And women t'were they wrong'd."

Now it seems to me that the same feeling is implied in Rosalind's reproof to Phebe; and that there is no ground whatever for saying that mother is used as a warranty for female beauty, but rather as one for feminine qualities. Rosalind in effect says, "who might your mother be that you should be so unfeeling?" And, as she tells her plainly she sees no beauty in her, it is clearly to be inferred that it must have been for some other quality that her mother was to be "warranty." Rosalind, in other words, might have said, "Had you a mother, a woman, that you can so discredit the character of womanhood as to exult, insult and all at once, over the wretched?"
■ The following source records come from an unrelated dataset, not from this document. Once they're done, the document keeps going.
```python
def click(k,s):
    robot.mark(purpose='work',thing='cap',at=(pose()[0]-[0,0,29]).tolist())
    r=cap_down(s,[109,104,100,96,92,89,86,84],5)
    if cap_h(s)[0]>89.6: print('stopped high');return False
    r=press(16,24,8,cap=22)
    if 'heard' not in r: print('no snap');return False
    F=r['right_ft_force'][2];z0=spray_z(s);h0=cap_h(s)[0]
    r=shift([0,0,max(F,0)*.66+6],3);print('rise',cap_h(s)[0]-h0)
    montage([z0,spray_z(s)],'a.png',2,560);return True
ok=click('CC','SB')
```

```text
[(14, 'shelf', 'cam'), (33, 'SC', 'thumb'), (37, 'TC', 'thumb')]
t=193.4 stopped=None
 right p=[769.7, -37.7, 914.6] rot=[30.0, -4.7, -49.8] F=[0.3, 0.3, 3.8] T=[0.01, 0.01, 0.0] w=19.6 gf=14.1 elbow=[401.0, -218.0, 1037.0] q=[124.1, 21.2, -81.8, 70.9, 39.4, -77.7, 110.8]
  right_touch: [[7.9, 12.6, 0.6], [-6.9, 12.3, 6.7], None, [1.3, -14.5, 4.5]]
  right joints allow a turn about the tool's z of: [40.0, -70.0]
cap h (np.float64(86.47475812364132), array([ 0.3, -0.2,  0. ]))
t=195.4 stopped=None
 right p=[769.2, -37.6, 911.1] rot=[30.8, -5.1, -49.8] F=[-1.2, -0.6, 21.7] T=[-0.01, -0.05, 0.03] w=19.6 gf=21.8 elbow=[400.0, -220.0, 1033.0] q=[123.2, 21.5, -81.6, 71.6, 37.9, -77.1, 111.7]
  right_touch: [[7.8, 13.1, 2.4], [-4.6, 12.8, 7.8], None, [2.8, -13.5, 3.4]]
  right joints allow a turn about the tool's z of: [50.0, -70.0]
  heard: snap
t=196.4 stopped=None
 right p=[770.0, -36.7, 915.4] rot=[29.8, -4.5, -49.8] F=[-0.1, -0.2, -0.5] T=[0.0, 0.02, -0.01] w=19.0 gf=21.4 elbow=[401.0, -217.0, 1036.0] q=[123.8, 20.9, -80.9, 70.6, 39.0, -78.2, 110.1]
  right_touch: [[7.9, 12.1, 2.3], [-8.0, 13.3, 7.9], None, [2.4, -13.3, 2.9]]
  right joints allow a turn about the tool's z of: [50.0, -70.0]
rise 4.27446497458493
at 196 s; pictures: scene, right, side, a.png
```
It might however be contended, that Rosalind's question referred to the rank, condition, or personal appearance of the mother. The latter only bears upon this question; and with regard to that it may be said, that if beauty had been transmitted to the daughter (independently of the questioner having decided that it had not), the question was not needed. Rosalind, in short, seeks for a better cause for Phebe's pride or want of feeling than her own insufficient attractions, in the nature or quality of her mother. It will be observed that, in this view, I have conceded that who may be taken with something of the signification of what; but the answer to the question, taken strictly, must be the name of some individual who might be known to the Querist, and be in some measure a warranty for the disposition of the daughter, though for no personal beauty but her own.

Samuel Hickson.


NOTES ON BOOKS, NO. III.—LAURENCE HUMPHREY, PRESIDENT OF MAGDALEN COLLEGE, OXFORD,
AND DEAN OF WINCHESTER.

In the year 1558 a handsome volume was printed at Basle, in folio in Greek, by Jerome Frobenius and Nicholas Episcopius, with the following title:

"ΚΕΡΑΣ ΑΜΑΛΘΕΙΑΣ, Η ΩΚΕΑΝΟΣ. ΤΩΝ ΕΞΗΓΗΣΕΩΝ ΩΜΗΡΙΚΩΝ, ἐκ των του Ἐυσταθείου παρεκβολὼν συνηρμοσμένων—i.e. Copiæ Cornu sive Oceanus Enarrationum Homericarum, ex Eustathii in eundem commentariis concinnatarum, Hadriano Junio autore."

To an Oxford man, independent of its merit as a compendium of the prolix comment of Eustathius, this volume should be especially interesting, on account of the prefatory dissertation "Ad

Magdalinenses," entitled De Græcis Literis et Homeri Lectione et Imitatione, by Laurence Humphrey. This worthy was sometime Greek reader in the university, but went abroad on account of religion at the accession of Queen Mary, and did not return until happier times after her death. He seems to have been living at Basle with Frobenius and Episcopius in honestissimo loco, but he could not avoid often thinking of his native land,—of Newport-Pagnell in Bucks, where he was born,—of Cambridge, where he received the rudiments of Latin and Greek,—but more especially of Oxford, where he completed his education. His feeling panegyric of his Alma Mater, shows him to have been at least one of her grateful sons. The dissertation is highly creditable to him, considering the period at which it was written; and the passage in which he gives an account of the work is not devoid of interest.